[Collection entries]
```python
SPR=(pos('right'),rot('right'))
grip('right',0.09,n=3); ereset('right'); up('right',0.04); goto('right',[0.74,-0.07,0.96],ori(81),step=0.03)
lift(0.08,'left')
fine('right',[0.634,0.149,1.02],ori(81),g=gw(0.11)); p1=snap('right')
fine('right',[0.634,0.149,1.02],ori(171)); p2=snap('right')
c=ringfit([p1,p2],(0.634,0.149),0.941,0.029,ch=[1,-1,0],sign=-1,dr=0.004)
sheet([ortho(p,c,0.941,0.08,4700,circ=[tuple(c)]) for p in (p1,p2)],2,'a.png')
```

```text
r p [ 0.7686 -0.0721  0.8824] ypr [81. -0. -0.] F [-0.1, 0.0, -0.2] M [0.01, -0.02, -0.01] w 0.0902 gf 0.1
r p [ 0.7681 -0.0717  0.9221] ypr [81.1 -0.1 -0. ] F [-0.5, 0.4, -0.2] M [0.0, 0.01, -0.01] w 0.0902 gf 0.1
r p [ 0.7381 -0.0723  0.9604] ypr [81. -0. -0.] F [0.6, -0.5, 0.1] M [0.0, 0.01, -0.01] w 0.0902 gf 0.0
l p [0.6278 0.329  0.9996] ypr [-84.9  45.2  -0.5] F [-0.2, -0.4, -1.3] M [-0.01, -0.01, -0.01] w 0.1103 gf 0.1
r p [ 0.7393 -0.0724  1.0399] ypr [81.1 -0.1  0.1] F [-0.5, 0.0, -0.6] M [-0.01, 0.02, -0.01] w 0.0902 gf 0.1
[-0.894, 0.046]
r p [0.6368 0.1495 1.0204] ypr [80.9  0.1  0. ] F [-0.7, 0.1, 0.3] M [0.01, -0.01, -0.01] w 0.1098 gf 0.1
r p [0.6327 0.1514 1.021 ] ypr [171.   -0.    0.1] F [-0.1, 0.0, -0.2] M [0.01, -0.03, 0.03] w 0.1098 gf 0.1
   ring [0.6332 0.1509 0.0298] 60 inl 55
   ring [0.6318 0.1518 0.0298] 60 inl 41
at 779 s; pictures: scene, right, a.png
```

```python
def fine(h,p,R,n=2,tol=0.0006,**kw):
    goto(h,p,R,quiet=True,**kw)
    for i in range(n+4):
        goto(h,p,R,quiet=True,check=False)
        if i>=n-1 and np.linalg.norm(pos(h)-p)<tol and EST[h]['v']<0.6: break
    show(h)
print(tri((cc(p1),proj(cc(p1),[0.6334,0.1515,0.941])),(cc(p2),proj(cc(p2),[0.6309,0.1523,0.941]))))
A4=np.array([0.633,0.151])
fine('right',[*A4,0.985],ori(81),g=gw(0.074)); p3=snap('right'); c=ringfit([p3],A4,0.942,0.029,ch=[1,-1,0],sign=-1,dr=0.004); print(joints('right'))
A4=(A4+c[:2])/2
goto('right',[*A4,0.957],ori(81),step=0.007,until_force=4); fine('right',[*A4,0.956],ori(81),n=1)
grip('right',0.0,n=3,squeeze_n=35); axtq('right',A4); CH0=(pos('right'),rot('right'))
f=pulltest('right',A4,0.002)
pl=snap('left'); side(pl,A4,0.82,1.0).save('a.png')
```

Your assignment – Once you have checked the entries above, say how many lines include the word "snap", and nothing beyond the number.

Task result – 4